Several other neighborhood residents approached by reporters were reluctant to talk. At one point, a few young men sitting outside a liquor store starting following reporters after hearing questions about a recent shooting.

Murders and shootings in Trenton have actually decreased in recent years. In 2016, there were 21 murders and 307 assaults involving guns. Those fell to 11 and 154 in 2018 through November, according to the most recent state data.

But Jerell Blakeley, a city councilman who recently lamented that Trenton is “in the midst of a war” in which “each shooting begets more shootings,” said statistics don’t mean much as long as the perception of Trenton as a dangerous city persists.

“As long as we have three mass shootings in the last year, it’s kind of immaterial if the numbers are trending down or trending up,” he said. “We have an issue and I think we can’t quibble about that.”

Trenton City Councilman Jerell Blakeley. (Emma Lee/WHYY)

What’s being done

Mayor Gusciora said in a recent interview that solutions must address the socioeconomic problems affecting the city of 85,000 residents.

“There’s a lack of hope out there for many young people that even if they graduate from high school there’s still not a job out there at the end of the day,” Gusciora said.

But thus far, the response to the gun violence by local, state, and federal officials has focused largely on law enforcement.

Shortly after taking the helm of the Trenton Police Department last month, Director Sheilah Coley put in place new road and foot patrols, helping fulfill Gusciora’s campaign promise to adopt “community policing” tactics that put officers in more frequent contact with residents.

That move comes despite the department operating with about 100 fewer officers than it did the last time foot patrols were used. The city laid off 105 officers in 2011, about one third of the force, to help balance its budget following cuts in state aid.

Several residents interviewed this week said they felt safer with police walking the streets. But one complained about an uptick in ticketing by officers for parking and other minor violations and said police aren’t around at night when gun violence is most likely.

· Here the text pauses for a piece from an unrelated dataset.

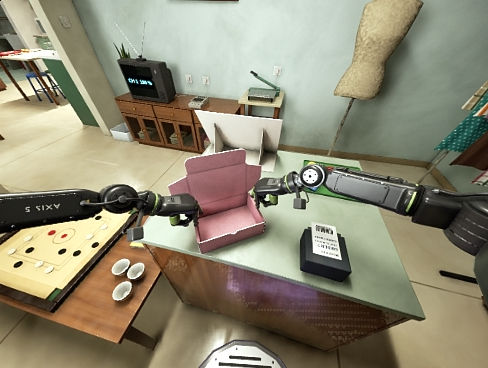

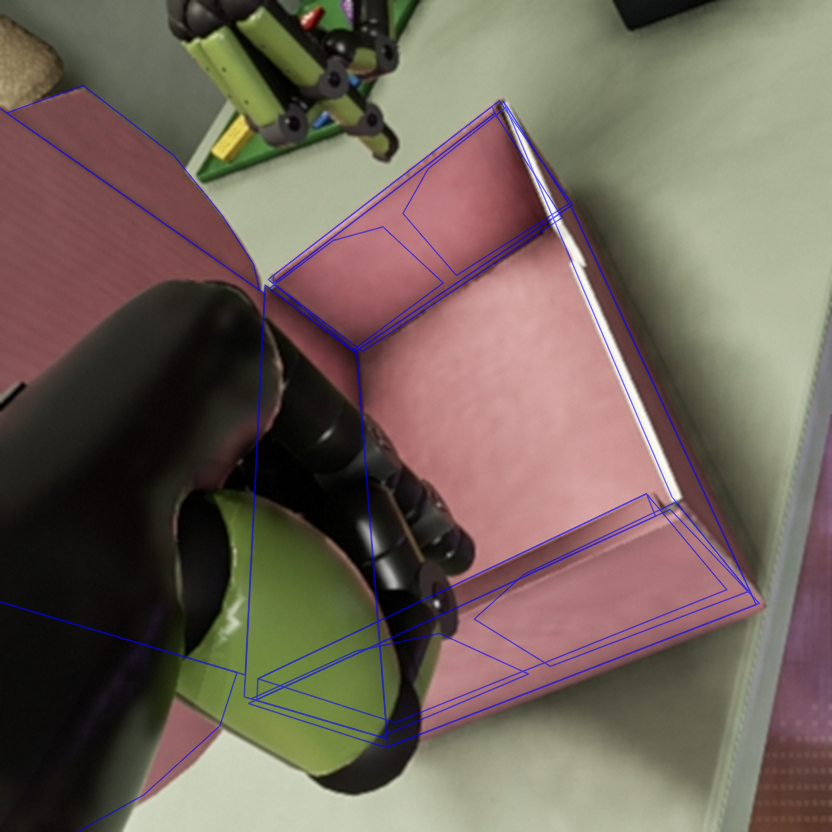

A police spokesman could not be reached for comment for this story.

In the wake of the shootings on Memorial Day weekend, state Attorney General Gurbir Grewal and U.S. Attorney Craig Carpenito also announced a new “violent crime initiative” in Trenton, modeled after similar programs in Newark and Jersey City.

They said federal, state, and local law enforcement agencies will share intelligence to target the city’s most violent offenders and shooting “hot spots.” In Newark, crime was down 15% from 2017 to 2018 thanks to such work, they said, while shooting incidents in Jersey City declined 69% between “comparable periods” in 2018 and 2019.

Reason for optimism

There are bright spots on the horizon. Gusciora noted that a new $155 million public high school with STEM, vocational, and other academies is slated to open in the fall.

Blakeley said a new community center is due to open in the North Ward next month.

And the Art All Night festival — the site of the shootout last year that left one suspect dead and 22 people injured — will return this Saturday for its 13th year, albeit with tighter security and reduced overnight hours. While the festival will run all night, only artists and volunteers will be allowed inside from 1 to 7 a.m. Sunday.

Residents and local activists stress that Trenton has many positive things to offer and worry that headlines about gun violence distort outsiders’ view of their city.

“It’s not who we are,” said Teska Frisby, a resident who volunteers for the gun-control organization Moms Demand Action for Gun Sense in America. “We have some of the best communities here. We have some of the greatest people you’ll ever want to meet.”

Frisby, who is married to Mercer County Freeholder Samuel Frisby, asserted that gun violence cannot and will not become the expectation in Trenton moving forward.

Stewart, from his porch, offered a more measured prediction.

“Young people, trouble seems to follow a lot of them,” he said. “It is what it is.”